The studies that established the 30g ceiling measured muscle protein synthesis for 3 to 5 hours. They gave people a dose of protein, watched the building rate for a few hours, and when it plateaued, they concluded: that's the limit. Body's done.
They weren't wrong about what they saw. They were wrong about when they stopped looking.
A team at Maastricht University ran the experiment the old studies never did. They gave 36 men either 25 grams or 100 grams of milk protein after a full-body workout, then tracked every gram using isotope tracers for 12 hours straight.
The 25-gram dose? Fully absorbed by hour 5. Amino acids back to baseline. Process complete.
The 100-gram dose? At hour 5, only 35% had entered the bloodstream. Not even halftime. At hour 12, the body was still absorbing. The curve was still climbing when the researchers ran out of clock.
Total protein woven into muscle fiber: 13 grams from the large dose versus 4.5 grams from the small one.
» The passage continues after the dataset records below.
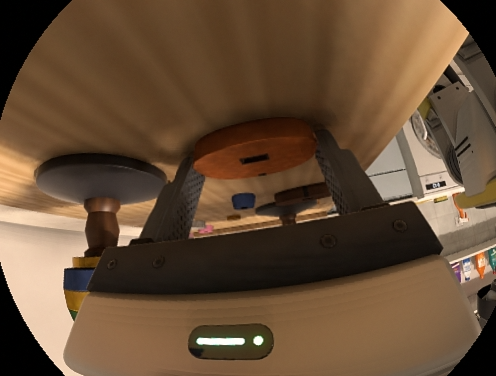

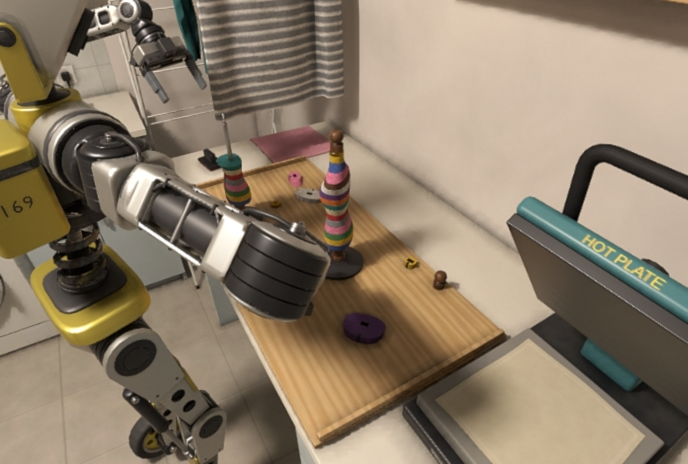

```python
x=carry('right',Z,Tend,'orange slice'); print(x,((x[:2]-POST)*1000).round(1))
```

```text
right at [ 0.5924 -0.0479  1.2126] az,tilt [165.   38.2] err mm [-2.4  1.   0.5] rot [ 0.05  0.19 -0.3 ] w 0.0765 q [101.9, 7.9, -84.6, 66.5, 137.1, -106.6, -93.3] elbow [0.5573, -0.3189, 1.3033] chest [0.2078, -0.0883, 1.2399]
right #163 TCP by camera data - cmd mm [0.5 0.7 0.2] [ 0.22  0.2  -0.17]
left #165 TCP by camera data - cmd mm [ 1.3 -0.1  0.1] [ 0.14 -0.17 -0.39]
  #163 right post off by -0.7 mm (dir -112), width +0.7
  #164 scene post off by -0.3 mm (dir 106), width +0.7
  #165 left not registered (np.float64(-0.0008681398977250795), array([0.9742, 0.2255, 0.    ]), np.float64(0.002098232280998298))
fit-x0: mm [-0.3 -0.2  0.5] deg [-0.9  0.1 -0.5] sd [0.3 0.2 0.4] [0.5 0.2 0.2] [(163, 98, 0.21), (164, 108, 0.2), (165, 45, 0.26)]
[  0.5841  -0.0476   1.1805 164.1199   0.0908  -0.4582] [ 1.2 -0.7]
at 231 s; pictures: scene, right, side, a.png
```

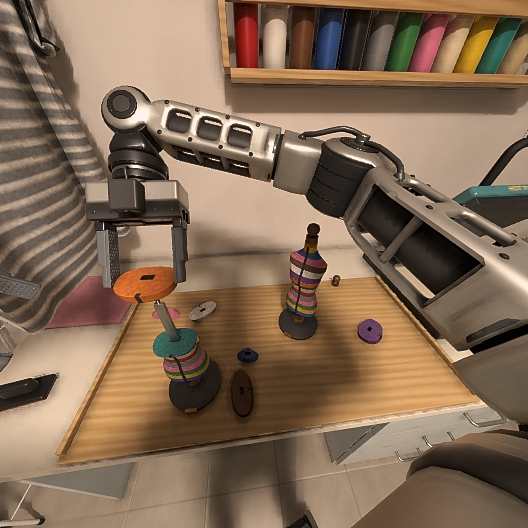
Nearly three times more actual muscle built. Less efficient per gram (13% versus 18%), but triple the total output.
The body didn't hit a wall at 30 grams and toss the rest. It extended the shift. A small dose runs a 5-hour assembly line. A massive dose keeps that line running past 12. Less than 15% of the surplus was burned off. The "wasted protein" claim is directly contradicted by tracer data.
And what about the calories from all that extra protein? Researchers fed lifters 800 surplus protein calories a day for eight weeks and measured zero fat gain. The body burned the surplus through digestion before it could be stored.
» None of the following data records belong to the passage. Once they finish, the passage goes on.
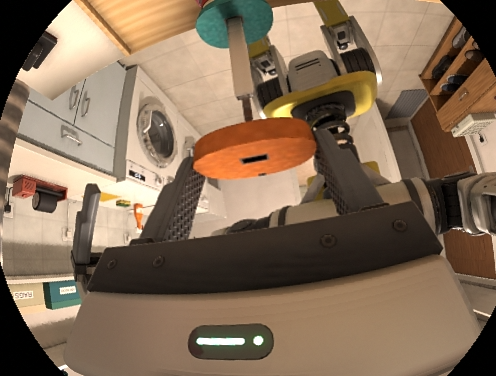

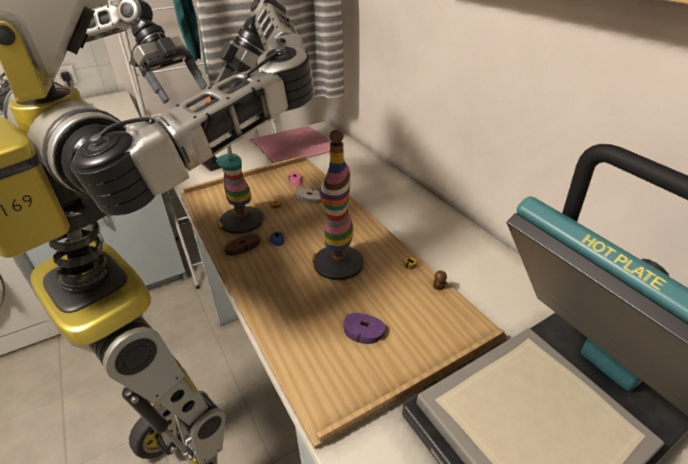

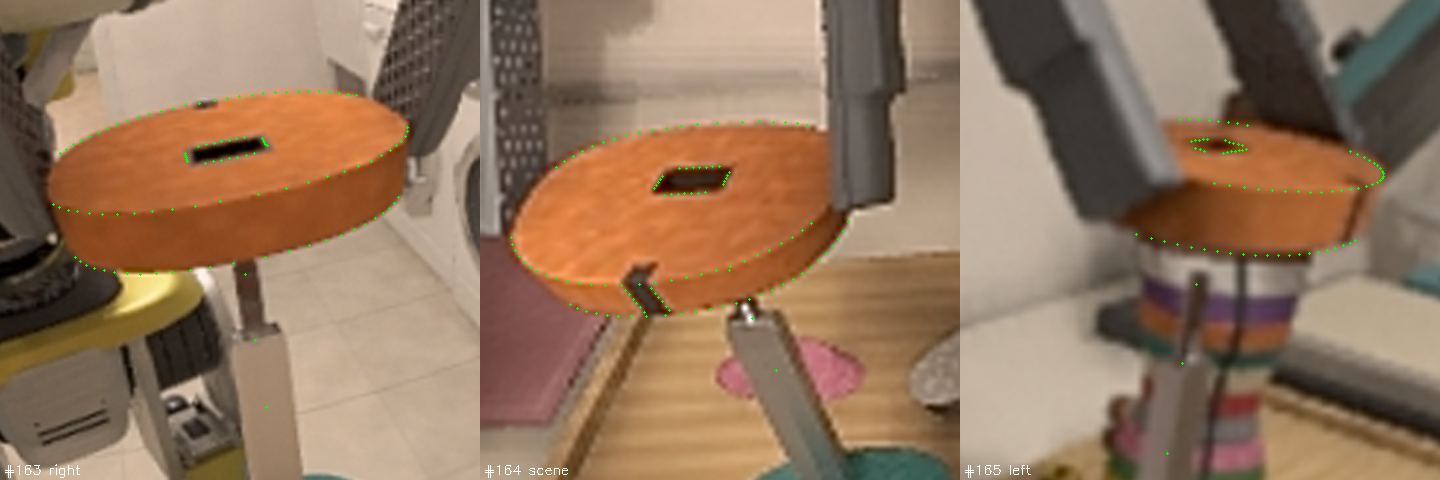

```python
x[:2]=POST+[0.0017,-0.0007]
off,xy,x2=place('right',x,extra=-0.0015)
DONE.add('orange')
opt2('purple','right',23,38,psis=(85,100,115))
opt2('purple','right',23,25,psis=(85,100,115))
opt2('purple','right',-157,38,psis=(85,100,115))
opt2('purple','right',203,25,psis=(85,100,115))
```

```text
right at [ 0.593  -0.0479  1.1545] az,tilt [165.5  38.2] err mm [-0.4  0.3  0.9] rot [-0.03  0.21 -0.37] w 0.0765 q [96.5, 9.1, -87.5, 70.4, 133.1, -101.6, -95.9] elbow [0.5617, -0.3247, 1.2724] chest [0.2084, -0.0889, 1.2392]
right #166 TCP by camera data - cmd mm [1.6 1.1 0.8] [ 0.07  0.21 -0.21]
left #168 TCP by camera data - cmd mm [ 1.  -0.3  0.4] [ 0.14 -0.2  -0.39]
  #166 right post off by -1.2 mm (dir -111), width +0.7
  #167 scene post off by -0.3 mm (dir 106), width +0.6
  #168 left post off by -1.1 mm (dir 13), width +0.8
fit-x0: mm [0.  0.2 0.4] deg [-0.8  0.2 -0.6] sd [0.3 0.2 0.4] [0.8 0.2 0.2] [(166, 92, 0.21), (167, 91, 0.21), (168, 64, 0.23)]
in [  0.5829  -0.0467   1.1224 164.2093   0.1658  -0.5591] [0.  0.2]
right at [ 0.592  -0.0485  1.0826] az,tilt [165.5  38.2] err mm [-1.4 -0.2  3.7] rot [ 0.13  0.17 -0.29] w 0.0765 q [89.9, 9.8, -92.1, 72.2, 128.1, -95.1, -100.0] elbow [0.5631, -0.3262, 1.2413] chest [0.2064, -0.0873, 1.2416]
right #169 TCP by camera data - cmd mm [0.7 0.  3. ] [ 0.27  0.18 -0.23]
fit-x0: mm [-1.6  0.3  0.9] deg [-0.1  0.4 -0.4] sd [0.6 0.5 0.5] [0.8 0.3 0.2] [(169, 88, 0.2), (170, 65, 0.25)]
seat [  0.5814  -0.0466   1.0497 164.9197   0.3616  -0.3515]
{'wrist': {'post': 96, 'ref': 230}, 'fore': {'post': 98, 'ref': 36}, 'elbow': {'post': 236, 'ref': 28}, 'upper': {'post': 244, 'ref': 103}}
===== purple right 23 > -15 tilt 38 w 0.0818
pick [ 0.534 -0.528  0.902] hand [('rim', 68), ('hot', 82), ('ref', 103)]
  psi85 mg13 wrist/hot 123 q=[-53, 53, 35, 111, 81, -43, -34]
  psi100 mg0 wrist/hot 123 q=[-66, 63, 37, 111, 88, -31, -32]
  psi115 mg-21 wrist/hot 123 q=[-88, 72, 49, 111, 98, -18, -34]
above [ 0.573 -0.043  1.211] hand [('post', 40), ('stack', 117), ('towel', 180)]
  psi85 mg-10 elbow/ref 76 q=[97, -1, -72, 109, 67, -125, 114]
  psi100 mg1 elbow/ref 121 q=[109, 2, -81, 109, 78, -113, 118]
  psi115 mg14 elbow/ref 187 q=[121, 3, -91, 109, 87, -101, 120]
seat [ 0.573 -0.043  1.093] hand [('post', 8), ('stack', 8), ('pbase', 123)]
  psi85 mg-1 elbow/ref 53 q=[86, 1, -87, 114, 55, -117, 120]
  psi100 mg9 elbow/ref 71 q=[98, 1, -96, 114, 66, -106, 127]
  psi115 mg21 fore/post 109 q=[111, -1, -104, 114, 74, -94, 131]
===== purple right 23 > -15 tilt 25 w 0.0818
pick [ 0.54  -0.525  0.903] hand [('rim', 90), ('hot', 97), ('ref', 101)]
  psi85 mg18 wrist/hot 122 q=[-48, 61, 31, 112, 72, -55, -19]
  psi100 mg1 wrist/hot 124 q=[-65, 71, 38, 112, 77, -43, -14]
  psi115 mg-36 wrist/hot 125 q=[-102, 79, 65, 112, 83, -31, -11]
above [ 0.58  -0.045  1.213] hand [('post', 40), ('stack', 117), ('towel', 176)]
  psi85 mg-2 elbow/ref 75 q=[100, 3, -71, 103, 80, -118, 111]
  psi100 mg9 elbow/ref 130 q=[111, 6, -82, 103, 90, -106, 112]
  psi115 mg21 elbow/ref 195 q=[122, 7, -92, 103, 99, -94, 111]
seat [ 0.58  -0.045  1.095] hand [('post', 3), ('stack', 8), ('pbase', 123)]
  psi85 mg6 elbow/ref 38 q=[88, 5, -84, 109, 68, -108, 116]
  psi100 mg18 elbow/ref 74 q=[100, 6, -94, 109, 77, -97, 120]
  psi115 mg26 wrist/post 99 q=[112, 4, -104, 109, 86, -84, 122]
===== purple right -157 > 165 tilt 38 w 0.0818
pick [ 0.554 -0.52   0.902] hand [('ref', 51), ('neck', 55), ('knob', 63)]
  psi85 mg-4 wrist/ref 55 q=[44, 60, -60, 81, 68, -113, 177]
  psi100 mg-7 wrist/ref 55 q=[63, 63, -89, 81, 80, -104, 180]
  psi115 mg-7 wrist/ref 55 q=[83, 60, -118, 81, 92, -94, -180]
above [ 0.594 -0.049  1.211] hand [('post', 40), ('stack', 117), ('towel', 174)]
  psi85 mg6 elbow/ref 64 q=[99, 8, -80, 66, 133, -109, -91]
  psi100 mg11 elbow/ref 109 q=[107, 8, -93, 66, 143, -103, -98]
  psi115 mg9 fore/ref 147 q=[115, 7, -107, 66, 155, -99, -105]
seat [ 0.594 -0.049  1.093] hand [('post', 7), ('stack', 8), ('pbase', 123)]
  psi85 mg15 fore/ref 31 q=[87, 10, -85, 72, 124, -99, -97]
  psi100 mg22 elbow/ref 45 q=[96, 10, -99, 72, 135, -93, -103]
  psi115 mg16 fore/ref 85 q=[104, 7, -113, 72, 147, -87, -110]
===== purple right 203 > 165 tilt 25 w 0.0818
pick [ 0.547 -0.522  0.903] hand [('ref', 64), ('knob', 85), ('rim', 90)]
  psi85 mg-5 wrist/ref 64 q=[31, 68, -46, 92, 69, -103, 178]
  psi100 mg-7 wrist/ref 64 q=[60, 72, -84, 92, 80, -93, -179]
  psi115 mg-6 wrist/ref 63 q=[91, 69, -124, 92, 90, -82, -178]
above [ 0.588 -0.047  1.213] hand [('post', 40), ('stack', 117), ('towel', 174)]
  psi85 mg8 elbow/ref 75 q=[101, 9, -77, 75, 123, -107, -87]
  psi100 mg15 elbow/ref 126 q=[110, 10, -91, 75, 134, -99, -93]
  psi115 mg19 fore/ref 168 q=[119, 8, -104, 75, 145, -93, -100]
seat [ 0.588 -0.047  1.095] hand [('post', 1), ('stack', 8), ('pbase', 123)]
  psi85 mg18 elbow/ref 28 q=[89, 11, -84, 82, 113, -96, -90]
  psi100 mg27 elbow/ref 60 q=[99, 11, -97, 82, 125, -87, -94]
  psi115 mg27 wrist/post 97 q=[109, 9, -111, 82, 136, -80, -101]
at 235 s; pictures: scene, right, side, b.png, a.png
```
Here's what this doesn't mean.
“The 30-gram limit was never your body's ceiling. It was the stopwatch's.”
This study tested one large dose against one small dose. It did not compare eating 100 grams in one sitting versus four meals of 25 grams spread across a day. The per-meal ceiling is dead, but whether distributing protein across meals still produces a better total result is a separate experiment nobody has run with this precision.
The participants were young, trained men after resistance exercise. Whether the same response holds for women, older adults, or people who don't train is genuinely unknown.
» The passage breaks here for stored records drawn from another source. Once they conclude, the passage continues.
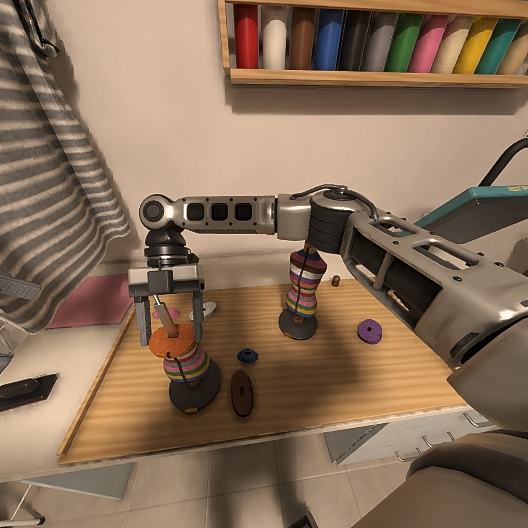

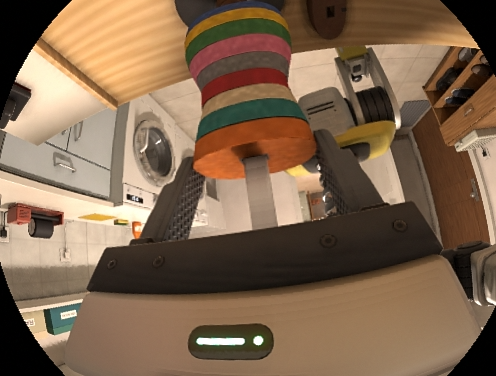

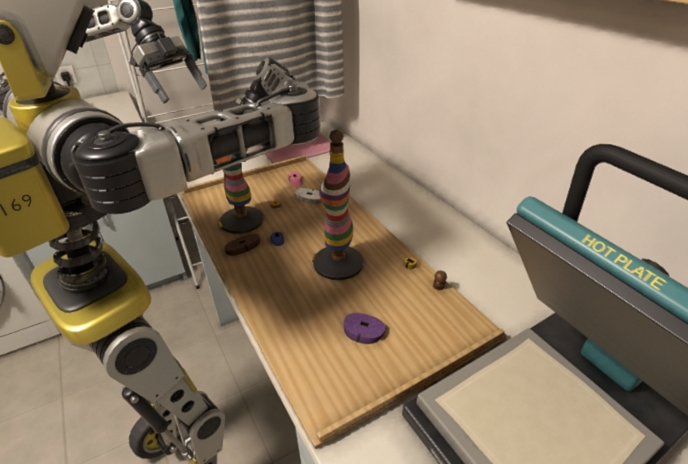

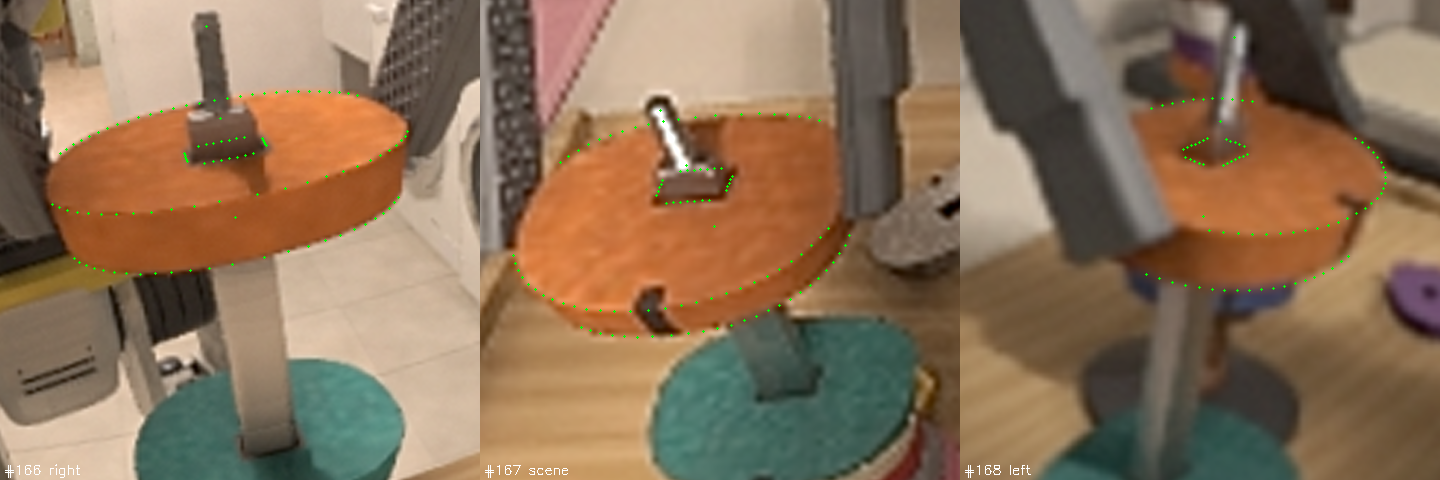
But that 50-gram dinner you've been splitting into two meals? The body that processed 100 grams and kept going for 12 hours wasn't even close to capacity at 50.
The number you built your meals around was never a biological limit. It was an artifact of experiments that stopped recording too early. The question was never "how much can my body handle per meal?" That one's answered. The real question is: if there's no ceiling per meal, what actually determines how to split your protein across the day?
That question is still open.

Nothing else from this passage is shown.